Rubin affirme que, depuis que le krach de 1987 a été « surmonté » et depuis la crise financière de 1997-98 en Asie, les acteurs du marché tendent à s’opposer à « ce qu’il est nécessaire de faire pour réduire la probabilité d’ennuis futurs. A chaque crise que l’on évite, à chaque faillite à laquelle on échappe de justesse, la certitude que les choses vont toujours s’arranger semble croître et, avec elle augmente la probabilité de mauvaises décisions dans les secteurs public et privé. Et le risque existe pour qu’à un certain point, les excès deviennent simplement trop grands et que des conséquences inévitables s’ensuivent. »

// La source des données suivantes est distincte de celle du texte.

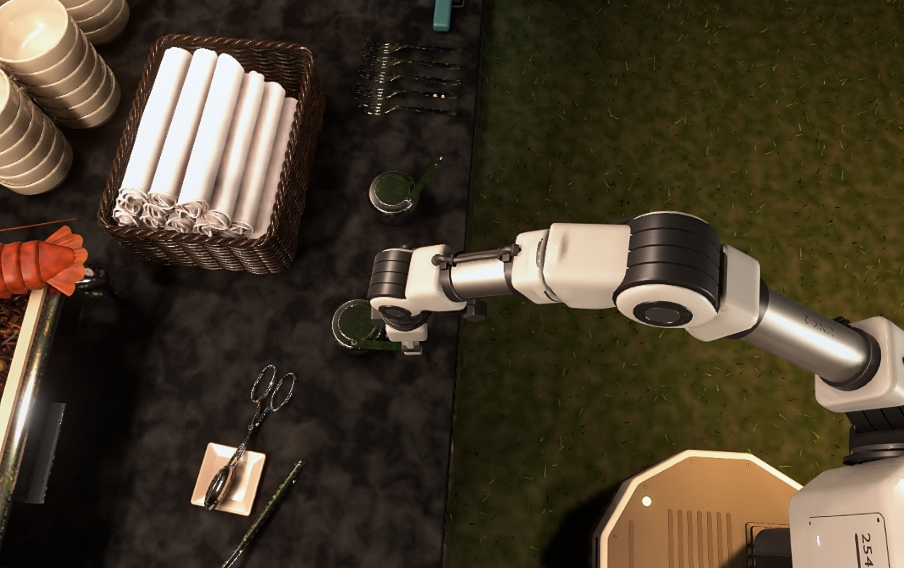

Rubin reconnaît que l’économie américaine subit aujourd’hui une transformation, comme il y en a eu d’autres dans le passé. Mais certains « y voient un nouveau paradigme qui rend superflues les préoccupations traditionnelles concernant les mauvaises conjonctures, les risques et les politiques saines. Ils ne veulent pas voir qu’il n’y a aucunes garanties, qu’il y a des risques réels et que beaucoup de choses dépendent du fait que les entreprises et le gouvernement acceptent de saisir les occasions et d’assumer les risques. Je suis en profond désaccord avec cette conception. Cette conception de l’économie est contraire à toute l’histoire humaine par rapport aux marchés et à l’économie, ce qui devrait nous inciter à être prudents. Bien sûr, les nouvelles technologies sont d’une grande importance pour notre économie. Mais ce ne sont pas les premières nouvelles technologies ayant un grand impact économique. Le téléphone, l’automobile, la maîtrise de l’électricité, les chemins de fer, la production de masse et la médecine moderne ont transformé les périodes qui les ont vu naître. Mais aucune d’entre elles, prises séparément ou ensemble, n’ont produit de prospérité à sens unique. »

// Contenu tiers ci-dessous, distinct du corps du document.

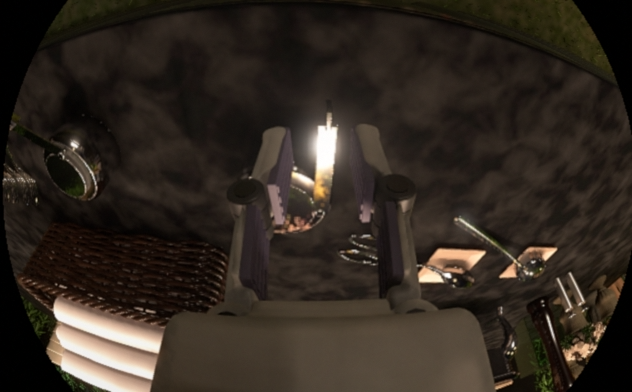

Selon Robert Rubin, tous les marchés ont « tendance à se laisser porter à des excès en surestimant le côté positif et en sous-estimant le risque quand l’époque est favorable ». A cet égard, Rubin a rappelé au bon souvenir de l’auditoire, un certain Irving Fisher, « professeur distingué d’économie de Yale » qui avait proclamé en 1928 : « Nous avons atteint le plateau de la prospérité permanente ». Lorsque Rubin est retourné à New York après avoir démissionné du gouvernement, il a été « frappé » de constater à quel point on croyait, à tous les niveaux de la vie financière, que « tout irait bien et que toute interruption de ce processus serait temporaire et, au pire, douce » ; que la Réserve fédérale devrait résoudre rapidement les problèmes et se concentrer sur les promesses du long-terme. Selon Rubin, on traite d’incidents de parcours des problèmes réels comme les déficits commerciaux records, la contraction des marchés du travail, le niveau excessivement faible de l’épargne personnelle et la surévaluation des actions, au lieu de voir qu’ils représentent « des excès et des déséquilibres possibles - pas certains, mais possibles - pouvant constituer des risques réels pour notre prospérité économique.

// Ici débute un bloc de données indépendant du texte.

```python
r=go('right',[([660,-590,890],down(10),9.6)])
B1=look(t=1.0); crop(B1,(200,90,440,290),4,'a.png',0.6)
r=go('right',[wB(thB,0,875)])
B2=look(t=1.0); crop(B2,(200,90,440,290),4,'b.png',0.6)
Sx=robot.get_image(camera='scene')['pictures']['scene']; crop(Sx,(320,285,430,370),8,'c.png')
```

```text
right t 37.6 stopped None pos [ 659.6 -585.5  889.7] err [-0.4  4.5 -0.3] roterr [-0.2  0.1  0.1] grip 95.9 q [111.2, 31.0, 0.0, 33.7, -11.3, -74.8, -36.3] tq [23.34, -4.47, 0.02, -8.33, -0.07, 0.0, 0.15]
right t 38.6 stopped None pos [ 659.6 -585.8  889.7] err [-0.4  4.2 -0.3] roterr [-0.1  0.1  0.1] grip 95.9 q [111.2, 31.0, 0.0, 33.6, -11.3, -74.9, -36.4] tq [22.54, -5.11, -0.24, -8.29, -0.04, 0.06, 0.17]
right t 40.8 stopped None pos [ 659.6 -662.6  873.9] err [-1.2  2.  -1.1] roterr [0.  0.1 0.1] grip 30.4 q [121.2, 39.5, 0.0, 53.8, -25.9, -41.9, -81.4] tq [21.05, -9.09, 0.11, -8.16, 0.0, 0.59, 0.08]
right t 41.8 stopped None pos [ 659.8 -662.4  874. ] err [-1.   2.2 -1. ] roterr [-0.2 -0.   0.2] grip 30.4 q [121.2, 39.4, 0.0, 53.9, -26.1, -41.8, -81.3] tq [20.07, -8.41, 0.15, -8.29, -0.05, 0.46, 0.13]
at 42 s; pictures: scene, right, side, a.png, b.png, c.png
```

« A cet égard, poursuivit Rubin, on semble se préoccuper très peu du fait qu’au cours des cinq dernières années, les marchés financiers modernes, qui ont créé tant de bénéfices, ont aussi créé une crise financière mondiale, la crise de 1997-98 - et menacé d’en créer une autre - après l’effondrement du peso mexicain en 1995. Ayant vécu ces crises, et ayant été profondément impliqué dans la réponse de la communauté internationale, je peux affirmer qu’elles ont constitué un danger réel pour la stabilité de l’économie mondiale. Je n’oublierai jamais les moments de la crise mexicaine, au cours desquels la possibilité de défaillance était très réelle. Ou encore la dernière semaine de décembre 1997, quand la Corée avait moins de cinq milliards de dollars de réserves et les perdait à un rythme d’un milliard de dollars par jour, et qu’un commentateur respecté écrivait que la cessation de paiement était inévitable. »

Rubin avertit qu’il fallait se préparer à « d’autres perturbations au cours des années à venir ».